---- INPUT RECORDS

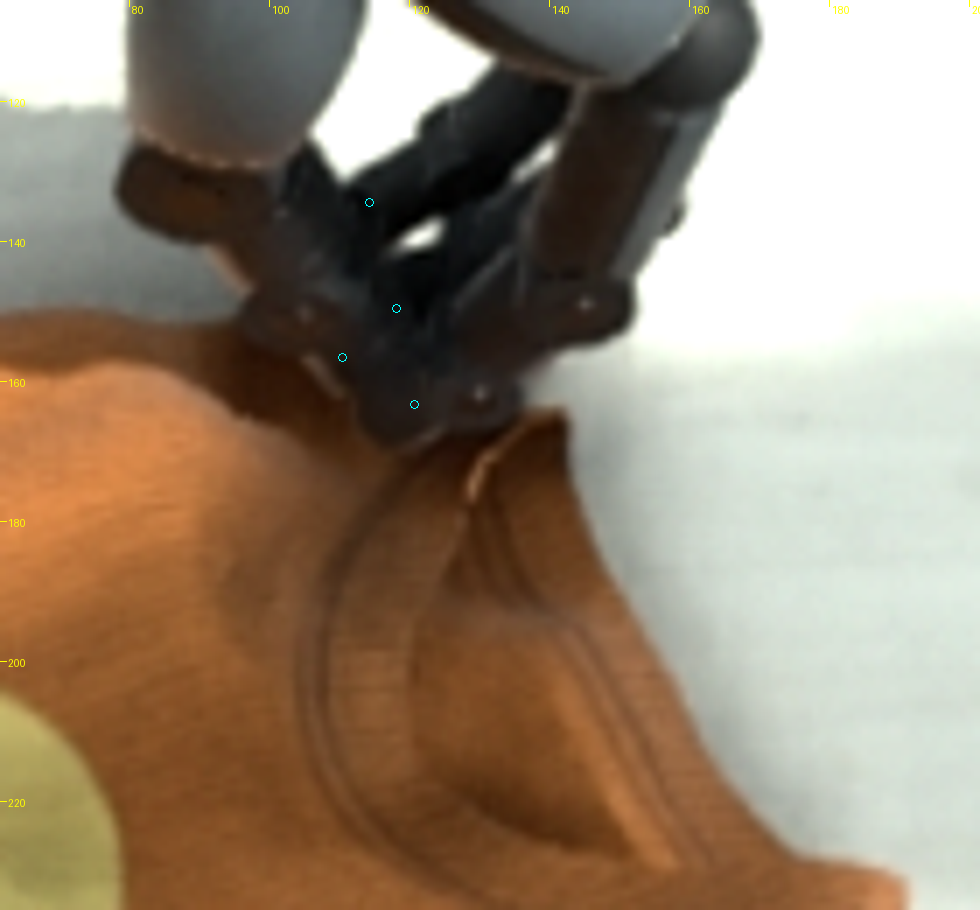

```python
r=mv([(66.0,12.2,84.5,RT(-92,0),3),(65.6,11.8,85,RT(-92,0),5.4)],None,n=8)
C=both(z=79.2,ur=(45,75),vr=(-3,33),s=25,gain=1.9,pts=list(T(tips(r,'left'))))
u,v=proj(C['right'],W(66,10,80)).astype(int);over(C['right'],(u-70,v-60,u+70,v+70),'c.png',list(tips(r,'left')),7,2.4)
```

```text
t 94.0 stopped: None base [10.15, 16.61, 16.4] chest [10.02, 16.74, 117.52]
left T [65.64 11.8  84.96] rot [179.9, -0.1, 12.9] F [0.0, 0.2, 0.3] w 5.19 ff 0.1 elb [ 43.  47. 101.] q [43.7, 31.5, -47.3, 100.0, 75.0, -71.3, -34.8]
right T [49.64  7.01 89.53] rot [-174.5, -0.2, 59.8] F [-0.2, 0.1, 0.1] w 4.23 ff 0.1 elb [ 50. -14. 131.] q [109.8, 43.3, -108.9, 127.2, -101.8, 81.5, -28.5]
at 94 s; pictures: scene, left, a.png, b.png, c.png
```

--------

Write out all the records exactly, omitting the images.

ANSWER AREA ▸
```python
r=mv([(66.0,12.2,84.5,RT(-92,0),3),(65.6,11.8,85,RT(-92,0),5.4)],None,n=8)
C=both(z=79.2,ur=(45,75),vr=(-3,33),s=25,gain=1.9,pts=list(T(tips(r,'left'))))
u,v=proj(C['right'],W(66,10,80)).astype(int);over(C['right'],(u-70,v-60,u+70,v+70),'c.png',list(tips(r,'left')),7,2.4)
```

```text
t 94.0 stopped: None base [10.15, 16.61, 16.4] chest [10.02, 16.74, 117.52]
left T [65.64 11.8  84.96] rot [179.9, -0.1, 12.9] F [0.0, 0.2, 0.3] w 5.19 ff 0.1 elb [ 43.  47. 101.] q [43.7, 31.5, -47.3, 100.0, 75.0, -71.3, -34.8]
right T [49.64  7.01 89.53] rot [-174.5, -0.2, 59.8] F [-0.2, 0.1, 0.1] w 4.23 ff 0.1 elb [ 50. -14. 131.] q [109.8, 43.3, -108.9, 127.2, -101.8, 81.5, -28.5]
at 94 s; pictures: scene, left, a.png, b.png, c.png
```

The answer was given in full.